Lastly, let’s take a look at cash flow for the quarter. Operating cash flow was $251 million, a 22% increase versus $206 million in 2010. We used the cash generated during the quarter to invest in the business and return capital to shareholders through dividends and share repurchases.

Capital expenditures for the quarter were $47 million versus $43 million in the prior year quarter. Dividends paid to shareholders were $47 million. We also bought back 360,000 shares of stock during the quarter and have approximately 7.3 million shares remaining on our share repurchase authorization.

As reported in today’s release, we increased our 2011 sales and earnings guidance, reflecting our strong performance to date and the addition of Fabory beginning in September. We now expect 2011 sales growth in the range of 11% to 12% and earnings per share in the range of $8.80 to $9.00.

Keep in mind, our EPS guidance excludes unusual items such as the $0.12 per share benefit recognized in the 2011 second quarter from the settlement of tax examinations for 2007 and 2008 and the expected $5 million after-tax gain on the sale of our minority ownership position in MRO Korea, announced on October 11, 2011.

So, let’s look at the underlying elements of our expectations. First, incremental sales from Fabory, beginning in September, add about 2 percentage points to our expected top-line growth for the year. This is the primary driver of our revised guidance of 11% to 12% sales growth, versus our previous sales guidance of 9% to 10% growth issued on July 19, 2011.

Second, we expect gross profit margins in the fourth quarter to erode slightly versus the 2011 third quarter on product cost inflation catch-up related to our August price increase. Third, our investments in proven growth drivers, such as new sales representatives, eCommerce and advertising will continue to accelerate in the fourth quarter. As previously communicated, we expect to add 150 new sales representatives in the 2011 fourth quarter for a total of 300 new hires for the year.

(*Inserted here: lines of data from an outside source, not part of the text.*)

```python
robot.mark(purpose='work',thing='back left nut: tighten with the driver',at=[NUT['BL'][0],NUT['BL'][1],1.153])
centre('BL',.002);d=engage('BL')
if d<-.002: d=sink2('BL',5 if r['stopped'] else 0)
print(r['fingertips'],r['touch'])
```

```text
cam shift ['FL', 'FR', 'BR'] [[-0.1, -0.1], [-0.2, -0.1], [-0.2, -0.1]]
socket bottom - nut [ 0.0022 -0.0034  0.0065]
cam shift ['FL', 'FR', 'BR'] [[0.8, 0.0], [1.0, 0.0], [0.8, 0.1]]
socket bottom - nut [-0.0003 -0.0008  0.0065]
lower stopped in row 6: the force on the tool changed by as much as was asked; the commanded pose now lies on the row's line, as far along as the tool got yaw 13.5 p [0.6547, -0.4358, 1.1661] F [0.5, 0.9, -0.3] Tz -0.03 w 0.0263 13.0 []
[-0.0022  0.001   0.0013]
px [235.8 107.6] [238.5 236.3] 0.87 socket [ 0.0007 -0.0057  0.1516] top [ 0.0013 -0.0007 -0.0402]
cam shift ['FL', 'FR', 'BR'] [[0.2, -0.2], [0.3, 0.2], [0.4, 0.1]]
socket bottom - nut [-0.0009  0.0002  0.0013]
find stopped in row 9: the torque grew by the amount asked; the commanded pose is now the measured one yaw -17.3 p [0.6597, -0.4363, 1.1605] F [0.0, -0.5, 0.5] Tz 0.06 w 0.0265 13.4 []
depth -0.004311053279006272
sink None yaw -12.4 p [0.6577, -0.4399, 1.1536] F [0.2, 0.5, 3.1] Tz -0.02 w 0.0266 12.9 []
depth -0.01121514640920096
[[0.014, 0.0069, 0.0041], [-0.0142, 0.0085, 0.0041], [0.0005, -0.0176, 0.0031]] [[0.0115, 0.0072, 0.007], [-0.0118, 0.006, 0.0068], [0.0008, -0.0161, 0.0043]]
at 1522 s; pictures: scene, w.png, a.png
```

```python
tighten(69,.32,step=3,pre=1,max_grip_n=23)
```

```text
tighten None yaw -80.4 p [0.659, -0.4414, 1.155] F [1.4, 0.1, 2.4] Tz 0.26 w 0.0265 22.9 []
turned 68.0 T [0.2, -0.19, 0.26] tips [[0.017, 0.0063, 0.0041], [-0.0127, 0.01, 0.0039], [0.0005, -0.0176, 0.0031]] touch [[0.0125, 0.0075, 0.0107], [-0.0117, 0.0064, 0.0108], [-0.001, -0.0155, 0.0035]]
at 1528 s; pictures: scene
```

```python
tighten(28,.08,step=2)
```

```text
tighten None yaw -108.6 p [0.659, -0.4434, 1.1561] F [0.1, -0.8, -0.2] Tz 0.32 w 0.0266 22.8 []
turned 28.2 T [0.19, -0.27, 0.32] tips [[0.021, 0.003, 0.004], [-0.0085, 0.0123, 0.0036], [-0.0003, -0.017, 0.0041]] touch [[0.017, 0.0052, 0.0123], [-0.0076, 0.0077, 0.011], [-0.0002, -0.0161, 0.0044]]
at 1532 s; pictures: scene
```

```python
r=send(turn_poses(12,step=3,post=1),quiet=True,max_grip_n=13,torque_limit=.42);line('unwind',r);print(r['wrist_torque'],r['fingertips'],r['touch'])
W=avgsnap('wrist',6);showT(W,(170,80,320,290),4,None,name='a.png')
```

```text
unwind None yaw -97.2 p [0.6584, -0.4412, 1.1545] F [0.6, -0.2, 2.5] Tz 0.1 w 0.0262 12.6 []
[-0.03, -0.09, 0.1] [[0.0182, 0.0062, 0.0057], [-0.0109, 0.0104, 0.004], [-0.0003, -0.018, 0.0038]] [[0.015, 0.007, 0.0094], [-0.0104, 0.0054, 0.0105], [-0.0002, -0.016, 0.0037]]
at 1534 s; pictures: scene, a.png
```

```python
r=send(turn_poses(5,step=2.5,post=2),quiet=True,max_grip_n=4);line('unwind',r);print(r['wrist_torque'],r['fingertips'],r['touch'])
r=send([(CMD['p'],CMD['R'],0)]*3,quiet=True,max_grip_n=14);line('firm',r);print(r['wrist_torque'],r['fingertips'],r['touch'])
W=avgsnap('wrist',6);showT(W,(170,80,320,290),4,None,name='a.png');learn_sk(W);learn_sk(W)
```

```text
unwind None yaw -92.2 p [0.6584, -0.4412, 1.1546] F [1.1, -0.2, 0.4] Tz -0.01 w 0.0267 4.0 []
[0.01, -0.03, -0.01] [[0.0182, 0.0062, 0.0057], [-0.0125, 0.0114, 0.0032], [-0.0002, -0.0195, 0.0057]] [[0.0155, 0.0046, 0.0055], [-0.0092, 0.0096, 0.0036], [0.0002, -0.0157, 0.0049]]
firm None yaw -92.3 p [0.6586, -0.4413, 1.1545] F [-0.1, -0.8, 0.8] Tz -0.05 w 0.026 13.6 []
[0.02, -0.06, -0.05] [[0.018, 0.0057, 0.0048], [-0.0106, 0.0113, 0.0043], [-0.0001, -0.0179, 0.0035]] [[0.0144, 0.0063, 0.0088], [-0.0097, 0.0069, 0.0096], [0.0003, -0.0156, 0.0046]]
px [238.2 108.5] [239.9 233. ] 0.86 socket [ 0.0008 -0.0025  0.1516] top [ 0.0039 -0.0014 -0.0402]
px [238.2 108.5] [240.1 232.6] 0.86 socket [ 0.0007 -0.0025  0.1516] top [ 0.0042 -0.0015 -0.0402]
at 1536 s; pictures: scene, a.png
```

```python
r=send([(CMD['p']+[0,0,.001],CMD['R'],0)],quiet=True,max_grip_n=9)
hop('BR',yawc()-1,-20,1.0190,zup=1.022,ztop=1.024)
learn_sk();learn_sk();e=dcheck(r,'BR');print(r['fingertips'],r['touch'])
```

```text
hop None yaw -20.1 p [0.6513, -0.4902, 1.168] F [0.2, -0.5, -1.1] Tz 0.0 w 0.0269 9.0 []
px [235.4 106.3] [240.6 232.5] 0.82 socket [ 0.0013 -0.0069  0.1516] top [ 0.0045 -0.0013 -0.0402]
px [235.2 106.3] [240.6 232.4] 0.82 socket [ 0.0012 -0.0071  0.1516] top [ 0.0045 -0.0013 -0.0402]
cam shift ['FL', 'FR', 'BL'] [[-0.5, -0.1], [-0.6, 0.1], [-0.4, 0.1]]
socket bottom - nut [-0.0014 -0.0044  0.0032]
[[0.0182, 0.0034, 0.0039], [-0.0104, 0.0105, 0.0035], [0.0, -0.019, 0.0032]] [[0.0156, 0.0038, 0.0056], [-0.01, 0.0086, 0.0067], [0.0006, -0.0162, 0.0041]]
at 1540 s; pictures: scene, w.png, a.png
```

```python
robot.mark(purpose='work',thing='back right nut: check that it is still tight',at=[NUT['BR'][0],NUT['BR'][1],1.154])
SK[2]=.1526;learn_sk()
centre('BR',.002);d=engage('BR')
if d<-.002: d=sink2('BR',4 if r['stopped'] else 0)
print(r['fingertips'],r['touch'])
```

We had expected some of the new sales representatives to be hired in the third quarter, but those incremental expenses will now begin in the fourth quarter. We’ll also be investing in some information technology infrastructure to support the development and phased roll out of the Company’s new eCommerce platform. Our national advertising campaign will also continue in the fourth quarter.

Finally, the ramp up of our new 800,000 square foot super regional distribution center in northern California will result in additional operating expense in the 2011 fourth quarter. To recap, we still expect $60 million to $70 million in growth-related spending in 2011 spread as follows; $8 million in the first quarter, $11 million in the second quarter, $20 million in the third quarter, and $19 million to $29 million in the fourth quarter of 2011.

To summarize, 2011 is turning out to be an exceptional year for Grainger. For the first three quarters, we have generated 230 basis points of operating margin expansion, excluding unusual items, on 12% sales growth. For the full year, we expect normalized operating margins to be 170 to 180 basis points higher than 2010, which is essentially three years worth of normal annual margin expansion.

Keep in mind however, that the 2011 fourth quarter will have lower operating margins than the first three quarters due to the following factors. Organic sales growth is typically lower in the fourth quarter than in the third quarter; the 2011 fourth quarter will have one less selling day than the 2011 third quarter, 63 versus 64; as noted earlier, we expect to see even more growth-related investment spending in the fourth quarter; and finally, we will have a full quarter of results from Fabory, which is expected to carry mid single-digit operating margins and be earnings neutral for 2011.

Please mark your calendar for the release of October sales on Friday, November 11th and our Analyst Meeting on November 16th. If you have any questions, please do not hesitate to contact Laura Brown at 847-535-0409 or me at 847-535-0881.

Thank you for your interest in Grainger.